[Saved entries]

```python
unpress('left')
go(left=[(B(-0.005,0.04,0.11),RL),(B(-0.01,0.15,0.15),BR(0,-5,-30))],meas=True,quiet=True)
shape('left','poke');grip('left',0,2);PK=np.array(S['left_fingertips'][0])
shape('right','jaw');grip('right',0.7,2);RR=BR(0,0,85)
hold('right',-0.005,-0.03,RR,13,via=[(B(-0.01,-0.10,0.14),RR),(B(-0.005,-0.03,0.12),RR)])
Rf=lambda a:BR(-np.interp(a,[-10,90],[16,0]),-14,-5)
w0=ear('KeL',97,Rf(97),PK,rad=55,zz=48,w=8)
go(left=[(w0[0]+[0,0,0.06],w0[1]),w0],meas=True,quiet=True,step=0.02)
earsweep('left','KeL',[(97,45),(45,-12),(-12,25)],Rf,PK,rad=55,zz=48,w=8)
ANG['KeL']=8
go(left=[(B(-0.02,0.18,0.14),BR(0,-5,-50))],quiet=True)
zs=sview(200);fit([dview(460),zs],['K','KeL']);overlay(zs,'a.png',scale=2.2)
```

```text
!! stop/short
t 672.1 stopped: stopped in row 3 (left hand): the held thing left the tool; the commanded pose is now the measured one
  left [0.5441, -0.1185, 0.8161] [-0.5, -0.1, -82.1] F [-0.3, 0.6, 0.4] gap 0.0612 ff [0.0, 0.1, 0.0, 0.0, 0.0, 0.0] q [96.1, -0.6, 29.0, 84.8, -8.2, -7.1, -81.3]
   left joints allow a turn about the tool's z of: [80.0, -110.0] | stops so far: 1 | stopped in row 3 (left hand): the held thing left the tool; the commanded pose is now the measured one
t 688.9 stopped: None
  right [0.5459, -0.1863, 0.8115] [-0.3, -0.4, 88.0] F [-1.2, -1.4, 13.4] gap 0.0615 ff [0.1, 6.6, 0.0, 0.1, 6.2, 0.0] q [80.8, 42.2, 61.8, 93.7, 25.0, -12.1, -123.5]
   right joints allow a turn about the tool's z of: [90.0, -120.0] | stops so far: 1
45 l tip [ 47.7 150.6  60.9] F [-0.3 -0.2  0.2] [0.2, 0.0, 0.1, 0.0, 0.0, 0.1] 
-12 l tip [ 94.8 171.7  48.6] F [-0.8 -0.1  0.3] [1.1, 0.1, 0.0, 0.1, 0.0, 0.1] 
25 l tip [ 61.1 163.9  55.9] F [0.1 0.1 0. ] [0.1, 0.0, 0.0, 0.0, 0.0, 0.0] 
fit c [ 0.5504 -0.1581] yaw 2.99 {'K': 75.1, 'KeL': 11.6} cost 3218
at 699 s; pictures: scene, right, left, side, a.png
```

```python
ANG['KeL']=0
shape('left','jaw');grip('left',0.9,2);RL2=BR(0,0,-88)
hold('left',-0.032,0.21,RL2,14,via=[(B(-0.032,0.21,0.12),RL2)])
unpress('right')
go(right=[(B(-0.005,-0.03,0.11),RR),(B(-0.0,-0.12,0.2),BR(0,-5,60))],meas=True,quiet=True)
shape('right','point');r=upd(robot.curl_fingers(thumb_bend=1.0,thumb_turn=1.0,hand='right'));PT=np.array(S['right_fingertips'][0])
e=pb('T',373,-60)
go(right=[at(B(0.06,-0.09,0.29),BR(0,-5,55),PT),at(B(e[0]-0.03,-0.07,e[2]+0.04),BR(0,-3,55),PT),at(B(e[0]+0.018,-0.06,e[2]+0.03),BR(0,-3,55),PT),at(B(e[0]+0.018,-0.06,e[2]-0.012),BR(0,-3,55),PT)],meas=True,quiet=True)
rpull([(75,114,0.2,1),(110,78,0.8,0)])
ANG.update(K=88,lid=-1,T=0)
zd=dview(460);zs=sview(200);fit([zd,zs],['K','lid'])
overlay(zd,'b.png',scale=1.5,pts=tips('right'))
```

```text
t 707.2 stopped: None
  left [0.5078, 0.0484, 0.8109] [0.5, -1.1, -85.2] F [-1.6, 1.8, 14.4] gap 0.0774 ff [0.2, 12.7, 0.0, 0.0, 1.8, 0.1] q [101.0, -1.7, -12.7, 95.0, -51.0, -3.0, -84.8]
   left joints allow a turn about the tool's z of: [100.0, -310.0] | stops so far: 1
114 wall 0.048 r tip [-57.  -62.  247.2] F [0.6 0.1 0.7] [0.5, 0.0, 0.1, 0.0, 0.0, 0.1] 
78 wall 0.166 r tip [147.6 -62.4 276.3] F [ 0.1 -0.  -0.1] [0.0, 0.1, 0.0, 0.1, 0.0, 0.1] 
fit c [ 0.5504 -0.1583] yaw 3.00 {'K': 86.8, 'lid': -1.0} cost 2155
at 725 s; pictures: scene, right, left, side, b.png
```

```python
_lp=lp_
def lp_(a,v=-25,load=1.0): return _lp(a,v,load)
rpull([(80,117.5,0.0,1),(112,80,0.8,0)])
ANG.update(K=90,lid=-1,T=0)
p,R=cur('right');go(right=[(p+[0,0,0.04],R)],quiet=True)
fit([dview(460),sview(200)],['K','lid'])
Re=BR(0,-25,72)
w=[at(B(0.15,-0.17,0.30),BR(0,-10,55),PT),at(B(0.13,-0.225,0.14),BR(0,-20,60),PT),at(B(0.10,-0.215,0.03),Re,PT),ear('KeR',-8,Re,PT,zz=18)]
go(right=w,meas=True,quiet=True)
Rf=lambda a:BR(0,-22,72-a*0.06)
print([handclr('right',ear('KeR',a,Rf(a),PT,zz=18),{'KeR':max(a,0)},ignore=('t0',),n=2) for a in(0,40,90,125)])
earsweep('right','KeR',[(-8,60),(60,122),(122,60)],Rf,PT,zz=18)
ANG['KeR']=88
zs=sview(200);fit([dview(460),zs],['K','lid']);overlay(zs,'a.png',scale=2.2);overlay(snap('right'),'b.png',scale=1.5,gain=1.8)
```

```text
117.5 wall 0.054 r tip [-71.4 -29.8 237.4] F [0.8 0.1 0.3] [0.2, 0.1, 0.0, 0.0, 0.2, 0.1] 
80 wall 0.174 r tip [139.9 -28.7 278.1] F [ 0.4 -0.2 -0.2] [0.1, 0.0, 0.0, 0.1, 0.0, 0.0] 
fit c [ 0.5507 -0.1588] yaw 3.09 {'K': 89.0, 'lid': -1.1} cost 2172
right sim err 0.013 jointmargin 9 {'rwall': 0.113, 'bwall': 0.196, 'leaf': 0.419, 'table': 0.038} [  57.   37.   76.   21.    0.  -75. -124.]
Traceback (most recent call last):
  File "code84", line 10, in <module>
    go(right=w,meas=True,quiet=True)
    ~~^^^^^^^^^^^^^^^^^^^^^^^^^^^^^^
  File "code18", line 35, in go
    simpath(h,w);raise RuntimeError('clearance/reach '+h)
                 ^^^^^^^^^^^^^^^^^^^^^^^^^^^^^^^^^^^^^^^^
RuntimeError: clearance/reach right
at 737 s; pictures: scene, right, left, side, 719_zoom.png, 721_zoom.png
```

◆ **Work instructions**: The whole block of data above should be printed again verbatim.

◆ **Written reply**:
```python
unpress('left')
go(left=[(B(-0.005,0.04,0.11),RL),(B(-0.01,0.15,0.15),BR(0,-5,-30))],meas=True,quiet=True)
shape('left','poke');grip('left',0,2);PK=np.array(S['left_fingertips'][0])
shape('right','jaw');grip('right',0.7,2);RR=BR(0,0,85)
hold('right',-0.005,-0.03,RR,13,via=[(B(-0.01,-0.10,0.14),RR),(B(-0.005,-0.03,0.12),RR)])
Rf=lambda a:BR(-np.interp(a,[-10,90],[16,0]),-14,-5)
w0=ear('KeL',97,Rf(97),PK,rad=55,zz=48,w=8)
go(left=[(w0[0]+[0,0,0.06],w0[1]),w0],meas=True,quiet=True,step=0.02)
earsweep('left','KeL',[(97,45),(45,-12),(-12,25)],Rf,PK,rad=55,zz=48,w=8)
ANG['KeL']=8
go(left=[(B(-0.02,0.18,0.14),BR(0,-5,-50))],quiet=True)
zs=sview(200);fit([dview(460),zs],['K','KeL']);overlay(zs,'a.png',scale=2.2)
```

```text
!! stop/short
t 672.1 stopped: stopped in row 3 (left hand): the held thing left the tool; the commanded pose is now the measured one
  left [0.5441, -0.1185, 0.8161] [-0.5, -0.1, -82.1] F [-0.3, 0.6, 0.4] gap 0.0612 ff [0.0, 0.1, 0.0, 0.0, 0.0, 0.0] q [96.1, -0.6, 29.0, 84.8, -8.2, -7.1, -81.3]
   left joints allow a turn about the tool's z of: [80.0, -110.0] | stops so far: 1 | stopped in row 3 (left hand): the held thing left the tool; the commanded pose is now the measured one
t 688.9 stopped: None
  right [0.5459, -0.1863, 0.8115] [-0.3, -0.4, 88.0] F [-1.2, -1.4, 13.4] gap 0.0615 ff [0.1, 6.6, 0.0, 0.1, 6.2, 0.0] q [80.8, 42.2, 61.8, 93.7, 25.0, -12.1, -123.5]
   right joints allow a turn about the tool's z of: [90.0, -120.0] | stops so far: 1
45 l tip [ 47.7 150.6  60.9] F [-0.3 -0.2  0.2] [0.2, 0.0, 0.1, 0.0, 0.0, 0.1] 
-12 l tip [ 94.8 171.7  48.6] F [-0.8 -0.1  0.3] [1.1, 0.1, 0.0, 0.1, 0.0, 0.1] 
25 l tip [ 61.1 163.9  55.9] F [0.1 0.1 0. ] [0.1, 0.0, 0.0, 0.0, 0.0, 0.0] 
fit c [ 0.5504 -0.1581] yaw 2.99 {'K': 75.1, 'KeL': 11.6} cost 3218
at 699 s; pictures: scene, right, left, side, a.png
```

```python
ANG['KeL']=0
shape('left','jaw');grip('left',0.9,2);RL2=BR(0,0,-88)
hold('left',-0.032,0.21,RL2,14,via=[(B(-0.032,0.21,0.12),RL2)])
unpress('right')
go(right=[(B(-0.005,-0.03,0.11),RR),(B(-0.0,-0.12,0.2),BR(0,-5,60))],meas=True,quiet=True)
shape('right','point');r=upd(robot.curl_fingers(thumb_bend=1.0,thumb_turn=1.0,hand='right'));PT=np.array(S['right_fingertips'][0])
e=pb('T',373,-60)
go(right=[at(B(0.06,-0.09,0.29),BR(0,-5,55),PT),at(B(e[0]-0.03,-0.07,e[2]+0.04),BR(0,-3,55),PT),at(B(e[0]+0.018,-0.06,e[2]+0.03),BR(0,-3,55),PT),at(B(e[0]+0.018,-0.06,e[2]-0.012),BR(0,-3,55),PT)],meas=True,quiet=True)
rpull([(75,114,0.2,1),(110,78,0.8,0)])
ANG.update(K=88,lid=-1,T=0)
zd=dview(460);zs=sview(200);fit([zd,zs],['K','lid'])
overlay(zd,'b.png',scale=1.5,pts=tips('right'))
```

```text
t 707.2 stopped: None
  left [0.5078, 0.0484, 0.8109] [0.5, -1.1, -85.2] F [-1.6, 1.8, 14.4] gap 0.0774 ff [0.2, 12.7, 0.0, 0.0, 1.8, 0.1] q [101.0, -1.7, -12.7, 95.0, -51.0, -3.0, -84.8]
   left joints allow a turn about the tool's z of: [100.0, -310.0] | stops so far: 1
114 wall 0.048 r tip [-57.  -62.  247.2] F [0.6 0.1 0.7] [0.5, 0.0, 0.1, 0.0, 0.0, 0.1] 
78 wall 0.166 r tip [147.6 -62.4 276.3] F [ 0.1 -0.  -0.1] [0.0, 0.1, 0.0, 0.1, 0.0, 0.1] 
fit c [ 0.5504 -0.1583] yaw 3.00 {'K': 86.8, 'lid': -1.0} cost 2155
at 725 s; pictures: scene, right, left, side, b.png
```

```python
_lp=lp_
def lp_(a,v=-25,load=1.0): return _lp(a,v,load)
rpull([(80,117.5,0.0,1),(112,80,0.8,0)])
ANG.update(K=90,lid=-1,T=0)
p,R=cur('right');go(right=[(p+[0,0,0.04],R)],quiet=True)
fit([dview(460),sview(200)],['K','lid'])
Re=BR(0,-25,72)
w=[at(B(0.15,-0.17,0.30),BR(0,-10,55),PT),at(B(0.13,-0.225,0.14),BR(0,-20,60),PT),at(B(0.10,-0.215,0.03),Re,PT),ear('KeR',-8,Re,PT,zz=18)]
go(right=w,meas=True,quiet=True)
Rf=lambda a:BR(0,-22,72-a*0.06)
print([handclr('right',ear('KeR',a,Rf(a),PT,zz=18),{'KeR':max(a,0)},ignore=('t0',),n=2) for a in(0,40,90,125)])
earsweep('right','KeR',[(-8,60),(60,122),(122,60)],Rf,PT,zz=18)
ANG['KeR']=88
zs=sview(200);fit([dview(460),zs],['K','lid']);overlay(zs,'a.png',scale=2.2);overlay(snap('right'),'b.png',scale=1.5,gain=1.8)
```

```text
117.5 wall 0.054 r tip [-71.4 -29.8 237.4] F [0.8 0.1 0.3] [0.2, 0.1, 0.0, 0.0, 0.2, 0.1] 
80 wall 0.174 r tip [139.9 -28.7 278.1] F [ 0.4 -0.2 -0.2] [0.1, 0.0, 0.0, 0.1, 0.0, 0.0] 
fit c [ 0.5507 -0.1588] yaw 3.09 {'K': 89.0, 'lid': -1.1} cost 2172
right sim err 0.013 jointmargin 9 {'rwall': 0.113, 'bwall': 0.196, 'leaf': 0.419, 'table': 0.038} [  57.   37.   76.   21.    0.  -75. -124.]
Traceback (most recent call last):
  File "code84", line 10, in <module>
    go(right=w,meas=True,quiet=True)
    ~~^^^^^^^^^^^^^^^^^^^^^^^^^^^^^^
  File "code18", line 35, in go
    simpath(h,w);raise RuntimeError('clearance/reach '+h)
                 ^^^^^^^^^^^^^^^^^^^^^^^^^^^^^^^^^^^^^^^^
RuntimeError: clearance/reach right
at 737 s; pictures: scene, right, left, side, 719_zoom.png, 721_zoom.png
```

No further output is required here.